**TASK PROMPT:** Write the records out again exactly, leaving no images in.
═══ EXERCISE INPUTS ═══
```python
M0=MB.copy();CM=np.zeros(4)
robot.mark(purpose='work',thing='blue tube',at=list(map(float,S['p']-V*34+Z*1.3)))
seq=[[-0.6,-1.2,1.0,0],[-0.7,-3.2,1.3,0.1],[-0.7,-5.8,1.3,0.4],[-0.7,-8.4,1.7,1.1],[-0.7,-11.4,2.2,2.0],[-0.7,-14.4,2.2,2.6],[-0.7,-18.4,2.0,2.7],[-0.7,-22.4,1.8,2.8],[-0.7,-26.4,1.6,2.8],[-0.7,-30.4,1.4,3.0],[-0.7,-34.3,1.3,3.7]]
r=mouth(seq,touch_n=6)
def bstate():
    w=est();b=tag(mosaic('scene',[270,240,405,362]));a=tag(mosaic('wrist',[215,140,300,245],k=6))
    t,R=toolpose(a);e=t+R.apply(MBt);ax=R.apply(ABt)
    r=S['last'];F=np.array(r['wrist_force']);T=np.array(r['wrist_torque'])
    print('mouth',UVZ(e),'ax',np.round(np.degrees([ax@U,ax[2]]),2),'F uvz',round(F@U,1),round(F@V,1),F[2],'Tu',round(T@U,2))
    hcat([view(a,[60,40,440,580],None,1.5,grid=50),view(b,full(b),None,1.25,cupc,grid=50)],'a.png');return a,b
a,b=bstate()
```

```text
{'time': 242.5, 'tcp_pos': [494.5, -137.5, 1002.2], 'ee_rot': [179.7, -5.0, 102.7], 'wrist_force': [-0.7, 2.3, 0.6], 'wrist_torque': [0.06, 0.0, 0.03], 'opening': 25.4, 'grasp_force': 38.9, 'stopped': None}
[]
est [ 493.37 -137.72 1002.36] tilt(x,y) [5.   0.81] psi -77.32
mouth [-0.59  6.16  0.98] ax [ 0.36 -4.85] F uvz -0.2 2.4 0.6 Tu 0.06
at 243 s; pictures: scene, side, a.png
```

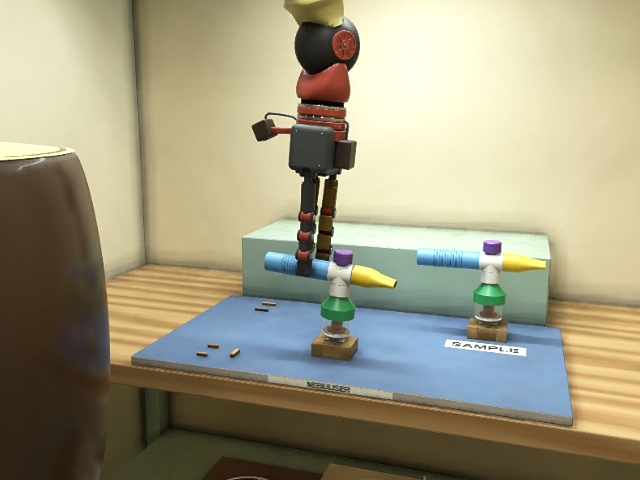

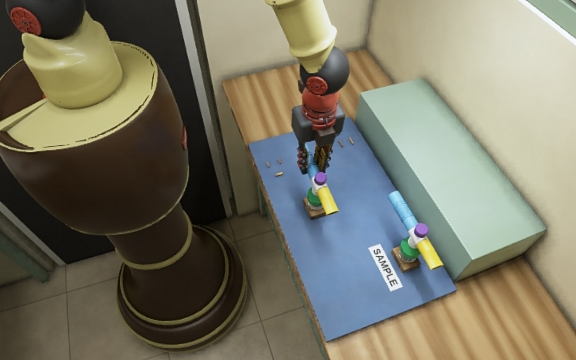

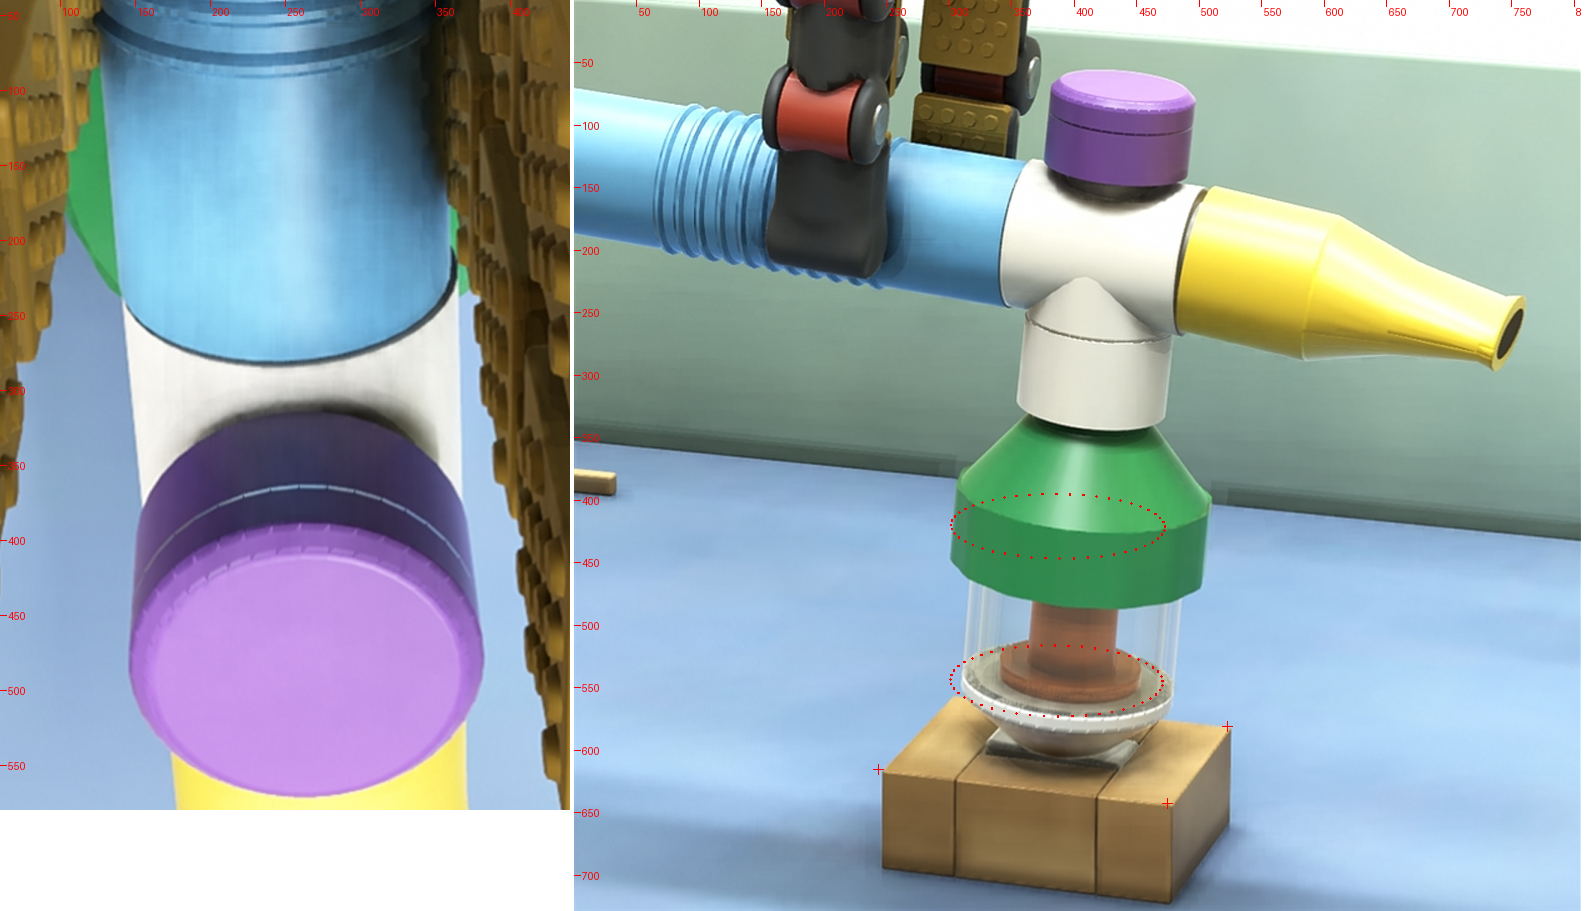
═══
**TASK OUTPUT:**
```python
M0=MB.copy();CM=np.zeros(4)
robot.mark(purpose='work',thing='blue tube',at=list(map(float,S['p']-V*34+Z*1.3)))
seq=[[-0.6,-1.2,1.0,0],[-0.7,-3.2,1.3,0.1],[-0.7,-5.8,1.3,0.4],[-0.7,-8.4,1.7,1.1],[-0.7,-11.4,2.2,2.0],[-0.7,-14.4,2.2,2.6],[-0.7,-18.4,2.0,2.7],[-0.7,-22.4,1.8,2.8],[-0.7,-26.4,1.6,2.8],[-0.7,-30.4,1.4,3.0],[-0.7,-34.3,1.3,3.7]]
r=mouth(seq,touch_n=6)
def bstate():
    w=est();b=tag(mosaic('scene',[270,240,405,362]));a=tag(mosaic('wrist',[215,140,300,245],k=6))
    t,R=toolpose(a);e=t+R.apply(MBt);ax=R.apply(ABt)
    r=S['last'];F=np.array(r['wrist_force']);T=np.array(r['wrist_torque'])
    print('mouth',UVZ(e),'ax',np.round(np.degrees([ax@U,ax[2]]),2),'F uvz',round(F@U,1),round(F@V,1),F[2],'Tu',round(T@U,2))
    hcat([view(a,[60,40,440,580],None,1.5,grid=50),view(b,full(b),None,1.25,cupc,grid=50)],'a.png');return a,b
a,b=bstate()
```

```text
{'time': 242.5, 'tcp_pos': [494.5, -137.5, 1002.2], 'ee_rot': [179.7, -5.0, 102.7], 'wrist_force': [-0.7, 2.3, 0.6], 'wrist_torque': [0.06, 0.0, 0.03], 'opening': 25.4, 'grasp_force': 38.9, 'stopped': None}
[]
est [ 493.37 -137.72 1002.36] tilt(x,y) [5.   0.81] psi -77.32
mouth [-0.59  6.16  0.98] ax [ 0.36 -4.85] F uvz -0.2 2.4 0.6 Tu 0.06
at 243 s; pictures: scene, side, a.png
```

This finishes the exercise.